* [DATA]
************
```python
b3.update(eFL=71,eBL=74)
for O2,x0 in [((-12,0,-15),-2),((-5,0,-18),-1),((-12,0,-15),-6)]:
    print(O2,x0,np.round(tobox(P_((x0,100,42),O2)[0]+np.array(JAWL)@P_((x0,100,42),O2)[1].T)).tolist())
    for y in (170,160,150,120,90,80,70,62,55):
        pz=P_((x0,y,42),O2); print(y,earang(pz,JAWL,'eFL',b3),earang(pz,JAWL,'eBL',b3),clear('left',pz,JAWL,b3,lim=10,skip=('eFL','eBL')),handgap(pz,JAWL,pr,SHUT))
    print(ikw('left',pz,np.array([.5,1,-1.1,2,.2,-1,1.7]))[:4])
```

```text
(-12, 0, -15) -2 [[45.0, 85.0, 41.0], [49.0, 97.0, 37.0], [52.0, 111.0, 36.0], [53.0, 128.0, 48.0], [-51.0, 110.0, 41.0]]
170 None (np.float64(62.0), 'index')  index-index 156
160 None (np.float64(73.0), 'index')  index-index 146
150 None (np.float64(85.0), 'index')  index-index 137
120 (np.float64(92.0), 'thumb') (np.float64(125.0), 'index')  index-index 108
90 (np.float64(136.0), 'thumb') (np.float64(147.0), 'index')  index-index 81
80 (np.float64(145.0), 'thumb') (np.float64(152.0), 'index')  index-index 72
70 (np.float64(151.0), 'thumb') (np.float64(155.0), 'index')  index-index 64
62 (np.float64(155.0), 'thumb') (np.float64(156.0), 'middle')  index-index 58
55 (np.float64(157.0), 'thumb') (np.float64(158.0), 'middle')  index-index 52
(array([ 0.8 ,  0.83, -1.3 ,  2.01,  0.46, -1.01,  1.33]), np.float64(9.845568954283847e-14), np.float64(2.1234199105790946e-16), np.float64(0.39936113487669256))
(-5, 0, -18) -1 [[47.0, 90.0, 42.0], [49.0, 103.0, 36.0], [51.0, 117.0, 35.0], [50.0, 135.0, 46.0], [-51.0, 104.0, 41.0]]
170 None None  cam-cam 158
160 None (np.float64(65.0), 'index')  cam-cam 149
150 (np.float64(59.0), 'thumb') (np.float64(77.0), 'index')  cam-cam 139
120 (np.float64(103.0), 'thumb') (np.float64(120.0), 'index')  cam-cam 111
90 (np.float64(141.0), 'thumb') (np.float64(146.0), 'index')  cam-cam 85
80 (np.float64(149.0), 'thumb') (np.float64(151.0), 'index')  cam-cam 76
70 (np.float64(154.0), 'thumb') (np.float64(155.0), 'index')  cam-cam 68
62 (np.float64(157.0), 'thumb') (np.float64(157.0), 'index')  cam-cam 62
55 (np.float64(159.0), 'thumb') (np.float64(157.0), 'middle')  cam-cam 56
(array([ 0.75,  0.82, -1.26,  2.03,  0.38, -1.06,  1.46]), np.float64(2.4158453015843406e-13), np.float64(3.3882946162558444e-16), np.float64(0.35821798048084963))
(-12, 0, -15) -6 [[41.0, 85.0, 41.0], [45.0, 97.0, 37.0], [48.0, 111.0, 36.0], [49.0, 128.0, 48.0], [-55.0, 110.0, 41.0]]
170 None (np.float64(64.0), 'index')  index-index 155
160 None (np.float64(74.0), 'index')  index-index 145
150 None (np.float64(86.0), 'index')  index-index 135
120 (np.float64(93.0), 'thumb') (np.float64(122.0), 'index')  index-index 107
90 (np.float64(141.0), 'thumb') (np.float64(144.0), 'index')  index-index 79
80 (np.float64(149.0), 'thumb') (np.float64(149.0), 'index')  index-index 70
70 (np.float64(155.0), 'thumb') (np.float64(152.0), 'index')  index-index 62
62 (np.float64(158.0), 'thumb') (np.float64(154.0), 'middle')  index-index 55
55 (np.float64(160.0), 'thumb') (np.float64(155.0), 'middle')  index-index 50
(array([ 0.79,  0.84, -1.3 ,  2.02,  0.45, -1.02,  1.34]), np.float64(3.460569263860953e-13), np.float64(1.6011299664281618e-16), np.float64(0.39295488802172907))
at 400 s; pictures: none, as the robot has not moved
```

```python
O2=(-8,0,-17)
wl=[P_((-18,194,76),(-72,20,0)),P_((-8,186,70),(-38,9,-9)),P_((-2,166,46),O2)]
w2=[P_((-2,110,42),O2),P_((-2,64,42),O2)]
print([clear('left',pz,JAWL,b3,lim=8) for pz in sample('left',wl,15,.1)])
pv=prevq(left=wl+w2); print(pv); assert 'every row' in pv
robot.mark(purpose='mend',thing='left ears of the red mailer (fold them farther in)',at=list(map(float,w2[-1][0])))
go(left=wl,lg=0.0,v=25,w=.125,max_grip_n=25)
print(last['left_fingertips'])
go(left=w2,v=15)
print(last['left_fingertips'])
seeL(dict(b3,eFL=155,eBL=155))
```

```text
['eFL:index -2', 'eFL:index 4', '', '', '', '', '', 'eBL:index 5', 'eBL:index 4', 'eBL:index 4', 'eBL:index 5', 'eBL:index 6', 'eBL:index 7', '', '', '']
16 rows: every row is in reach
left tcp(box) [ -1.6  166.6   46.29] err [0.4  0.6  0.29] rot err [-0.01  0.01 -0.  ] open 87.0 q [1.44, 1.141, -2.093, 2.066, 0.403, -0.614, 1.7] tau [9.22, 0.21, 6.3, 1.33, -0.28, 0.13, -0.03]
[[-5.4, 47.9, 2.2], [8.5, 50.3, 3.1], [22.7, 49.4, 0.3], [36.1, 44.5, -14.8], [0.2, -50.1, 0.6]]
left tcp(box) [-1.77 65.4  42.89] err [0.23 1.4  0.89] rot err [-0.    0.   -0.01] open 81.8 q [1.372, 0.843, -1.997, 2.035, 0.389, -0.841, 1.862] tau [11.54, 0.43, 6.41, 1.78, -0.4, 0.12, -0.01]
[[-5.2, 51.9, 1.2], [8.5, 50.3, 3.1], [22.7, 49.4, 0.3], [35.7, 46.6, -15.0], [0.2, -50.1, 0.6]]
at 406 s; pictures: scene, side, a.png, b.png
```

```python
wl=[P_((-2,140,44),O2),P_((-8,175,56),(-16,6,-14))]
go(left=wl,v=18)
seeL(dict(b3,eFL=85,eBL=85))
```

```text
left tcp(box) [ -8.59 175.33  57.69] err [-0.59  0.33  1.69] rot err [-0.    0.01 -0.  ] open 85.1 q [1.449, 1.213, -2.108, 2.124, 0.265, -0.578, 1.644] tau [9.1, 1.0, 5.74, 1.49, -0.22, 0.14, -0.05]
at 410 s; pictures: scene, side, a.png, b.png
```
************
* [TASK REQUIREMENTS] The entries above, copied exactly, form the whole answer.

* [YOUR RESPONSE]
```python
b3.update(eFL=71,eBL=74)
for O2,x0 in [((-12,0,-15),-2),((-5,0,-18),-1),((-12,0,-15),-6)]:
    print(O2,x0,np.round(tobox(P_((x0,100,42),O2)[0]+np.array(JAWL)@P_((x0,100,42),O2)[1].T)).tolist())
    for y in (170,160,150,120,90,80,70,62,55):
        pz=P_((x0,y,42),O2); print(y,earang(pz,JAWL,'eFL',b3),earang(pz,JAWL,'eBL',b3),clear('left',pz,JAWL,b3,lim=10,skip=('eFL','eBL')),handgap(pz,JAWL,pr,SHUT))
    print(ikw('left',pz,np.array([.5,1,-1.1,2,.2,-1,1.7]))[:4])
```

```text
(-12, 0, -15) -2 [[45.0, 85.0, 41.0], [49.0, 97.0, 37.0], [52.0, 111.0, 36.0], [53.0, 128.0, 48.0], [-51.0, 110.0, 41.0]]
170 None (np.float64(62.0), 'index')  index-index 156
160 None (np.float64(73.0), 'index')  index-index 146
150 None (np.float64(85.0), 'index')  index-index 137
120 (np.float64(92.0), 'thumb') (np.float64(125.0), 'index')  index-index 108
90 (np.float64(136.0), 'thumb') (np.float64(147.0), 'index')  index-index 81
80 (np.float64(145.0), 'thumb') (np.float64(152.0), 'index')  index-index 72
70 (np.float64(151.0), 'thumb') (np.float64(155.0), 'index')  index-index 64
62 (np.float64(155.0), 'thumb') (np.float64(156.0), 'middle')  index-index 58
55 (np.float64(157.0), 'thumb') (np.float64(158.0), 'middle')  index-index 52
(array([ 0.8 ,  0.83, -1.3 ,  2.01,  0.46, -1.01,  1.33]), np.float64(9.845568954283847e-14), np.float64(2.1234199105790946e-16), np.float64(0.39936113487669256))
(-5, 0, -18) -1 [[47.0, 90.0, 42.0], [49.0, 103.0, 36.0], [51.0, 117.0, 35.0], [50.0, 135.0, 46.0], [-51.0, 104.0, 41.0]]
170 None None  cam-cam 158
160 None (np.float64(65.0), 'index')  cam-cam 149
150 (np.float64(59.0), 'thumb') (np.float64(77.0), 'index')  cam-cam 139
120 (np.float64(103.0), 'thumb') (np.float64(120.0), 'index')  cam-cam 111
90 (np.float64(141.0), 'thumb') (np.float64(146.0), 'index')  cam-cam 85
80 (np.float64(149.0), 'thumb') (np.float64(151.0), 'index')  cam-cam 76
70 (np.float64(154.0), 'thumb') (np.float64(155.0), 'index')  cam-cam 68
62 (np.float64(157.0), 'thumb') (np.float64(157.0), 'index')  cam-cam 62
55 (np.float64(159.0), 'thumb') (np.float64(157.0), 'middle')  cam-cam 56
(array([ 0.75,  0.82, -1.26,  2.03,  0.38, -1.06,  1.46]), np.float64(2.4158453015843406e-13), np.float64(3.3882946162558444e-16), np.float64(0.35821798048084963))
(-12, 0, -15) -6 [[41.0, 85.0, 41.0], [45.0, 97.0, 37.0], [48.0, 111.0, 36.0], [49.0, 128.0, 48.0], [-55.0, 110.0, 41.0]]
170 None (np.float64(64.0), 'index')  index-index 155
160 None (np.float64(74.0), 'index')  index-index 145
150 None (np.float64(86.0), 'index')  index-index 135
120 (np.float64(93.0), 'thumb') (np.float64(122.0), 'index')  index-index 107
90 (np.float64(141.0), 'thumb') (np.float64(144.0), 'index')  index-index 79
80 (np.float64(149.0), 'thumb') (np.float64(149.0), 'index')  index-index 70
70 (np.float64(155.0), 'thumb') (np.float64(152.0), 'index')  index-index 62
62 (np.float64(158.0), 'thumb') (np.float64(154.0), 'middle')  index-index 55
55 (np.float64(160.0), 'thumb') (np.float64(155.0), 'middle')  index-index 50
(array([ 0.79,  0.84, -1.3 ,  2.02,  0.45, -1.02,  1.34]), np.float64(3.460569263860953e-13), np.float64(1.6011299664281618e-16), np.float64(0.39295488802172907))
at 400 s; pictures: none, as the robot has not moved
```

```python
O2=(-8,0,-17)
wl=[P_((-18,194,76),(-72,20,0)),P_((-8,186,70),(-38,9,-9)),P_((-2,166,46),O2)]
w2=[P_((-2,110,42),O2),P_((-2,64,42),O2)]
print([clear('left',pz,JAWL,b3,lim=8) for pz in sample('left',wl,15,.1)])
pv=prevq(left=wl+w2); print(pv); assert 'every row' in pv
robot.mark(purpose='mend',thing='left ears of the red mailer (fold them farther in)',at=list(map(float,w2[-1][0])))
go(left=wl,lg=0.0,v=25,w=.125,max_grip_n=25)
print(last['left_fingertips'])
go(left=w2,v=15)
print(last['left_fingertips'])
seeL(dict(b3,eFL=155,eBL=155))
```

```text
['eFL:index -2', 'eFL:index 4', '', '', '', '', '', 'eBL:index 5', 'eBL:index 4', 'eBL:index 4', 'eBL:index 5', 'eBL:index 6', 'eBL:index 7', '', '', '']
16 rows: every row is in reach
left tcp(box) [ -1.6  166.6   46.29] err [0.4  0.6  0.29] rot err [-0.01  0.01 -0.  ] open 87.0 q [1.44, 1.141, -2.093, 2.066, 0.403, -0.614, 1.7] tau [9.22, 0.21, 6.3, 1.33, -0.28, 0.13, -0.03]
[[-5.4, 47.9, 2.2], [8.5, 50.3, 3.1], [22.7, 49.4, 0.3], [36.1, 44.5, -14.8], [0.2, -50.1, 0.6]]
left tcp(box) [-1.77 65.4  42.89] err [0.23 1.4  0.89] rot err [-0.    0.   -0.01] open 81.8 q [1.372, 0.843, -1.997, 2.035, 0.389, -0.841, 1.862] tau [11.54, 0.43, 6.41, 1.78, -0.4, 0.12, -0.01]
[[-5.2, 51.9, 1.2], [8.5, 50.3, 3.1], [22.7, 49.4, 0.3], [35.7, 46.6, -15.0], [0.2, -50.1, 0.6]]
at 406 s; pictures: scene, side, a.png, b.png
```

```python
wl=[P_((-2,140,44),O2),P_((-8,175,56),(-16,6,-14))]
go(left=wl,v=18)
seeL(dict(b3,eFL=85,eBL=85))
```

```text
left tcp(box) [ -8.59 175.33  57.69] err [-0.59  0.33  1.69] rot err [-0.    0.01 -0.  ] open 85.1 q [1.449, 1.213, -2.108, 2.124, 0.265, -0.578, 1.644] tau [9.1, 1.0, 5.74, 1.49, -0.22, 0.14, -0.05]
at 410 s; pictures: scene, side, a.png, b.png
```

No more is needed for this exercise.